Acontece que, a partir daquele dia em que se notaram, o Jabuti e a Lebre passaram a se encontrar com freqüência em diversos cantos da floresta. O Jabuti saía pra passear entre as flores e, ao chegar, encontrava a Lebre brincando por lá. E a Lebre decidia passar por perto do riacho, e encontrava o Jabuti se refrescando na água fria.

De repente, Jabuti e Lebre começaram a pensar que talvez não fossem assim tão diferentes um do outro. Se gostavam das mesmas coisas, e tinham se sentido tão bem um na presença do outro, talvez não fosse tão estranho assim que se gostassem. E passaram a ficar mais próximos, juntos, sempre que possível.

No começo foi fácil, já que freqüentavam os mesmos lugares da floresta. Aos poucos, a Lebre quis que o Jabuti conhecesse um pouco mais adiante, lugares onde a Lebre ia e que o Jabuti ainda não tinha alcançado. O Jabuti bem tentou, mas pra ele era difícil acompanhar os passos apressados e frenéticos da Lebre. Se esforçava, mas sentia que irritava a Lebre. Eram lugares lindos, como uma fantástica cachoeira bem depois da montanha. Por melhor que fosse a vista, no entanto, o Jabuti se sentia cansado demais para aproveitar.

E quando o Jabuti disse à Lebre que não conhecia muito mais do que aqueles poucos lugares onde ela já o tinha visto, a Lebre achou que o Jabuti estava se escondendo e não queria mostrar os seus lugares especiais. Pensou que o Jabuti tivesse desdenhado de seus sentimentos e não quisesse compartilhar o melhor da sua vida com ela. Ela não percebia que o Jabuti tinha prazer puramente em sua companhia, independente do lugar da floresta em que estivessem. Era inconcebível para a Lebre que os passos lentos do Jabuti fossem de sua natureza, e não uma mera opção. Ela estava disposta a tentar qualquer coisa que o Jabuti quisesse, mas não percebia que ele estava satisfeito com o pouco que suas possibilidades ofereciam.

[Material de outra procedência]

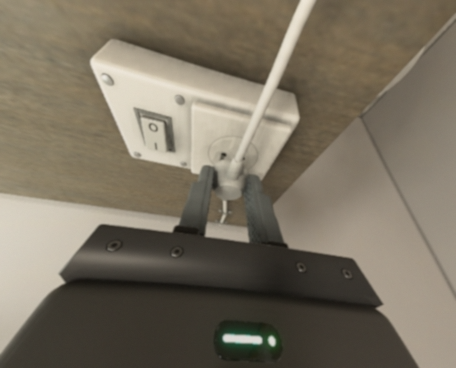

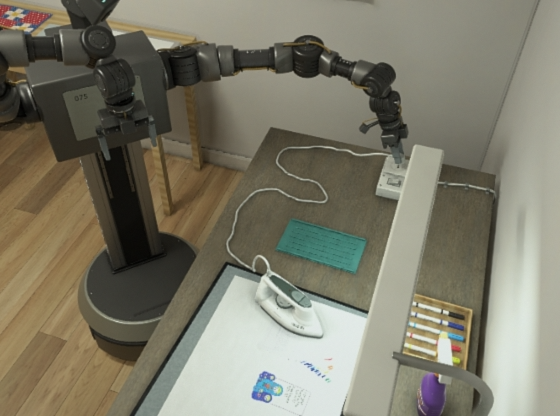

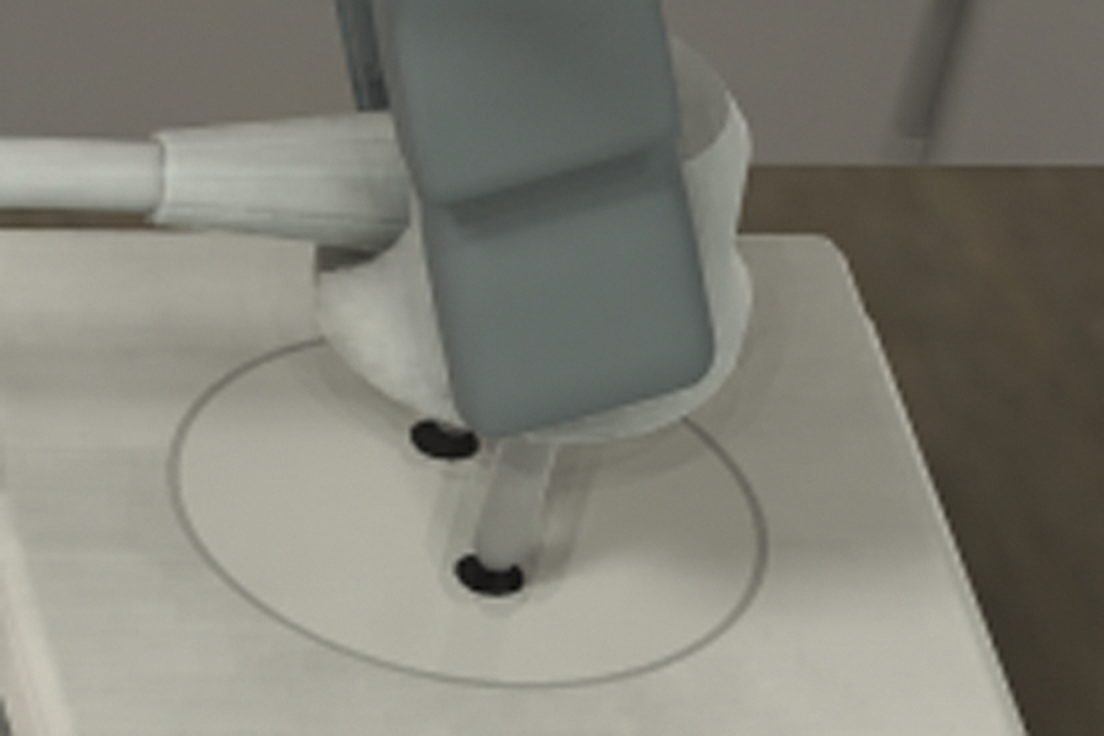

E a Lebre começou a achar o Jabuti um preguiçoso. E o Jabuti passou a definir a Lebre como desesperada.

Passaram a se encontrar menos. O Jabuti sentia falta da Lebre, mas ela queria aproveitar a força e a velocidade de suas pernas, e correr o mundo. As ausências da Lebre foram ficando maiores, cada vez maiores. Um dia eles perceberam que, exatamente como se sentiram à primeira vista, eram animais muito diferentes. E deixaram de se esforçar para ficarem juntos.

Jabuti e Lebre ainda se encontram pela floresta. Cada encontro enche os dois de pensamentos paradoxos sobre como gostavam da companhia um do outro, e ao mesmo tempo como era ruim não conseguir dividir plenamente todas as coisas que gostavam. Mas lhes serviu a lição de que o ritmo de cada um não era errado. Eram apenas individualmente diferentes e, portanto, incompatíveis.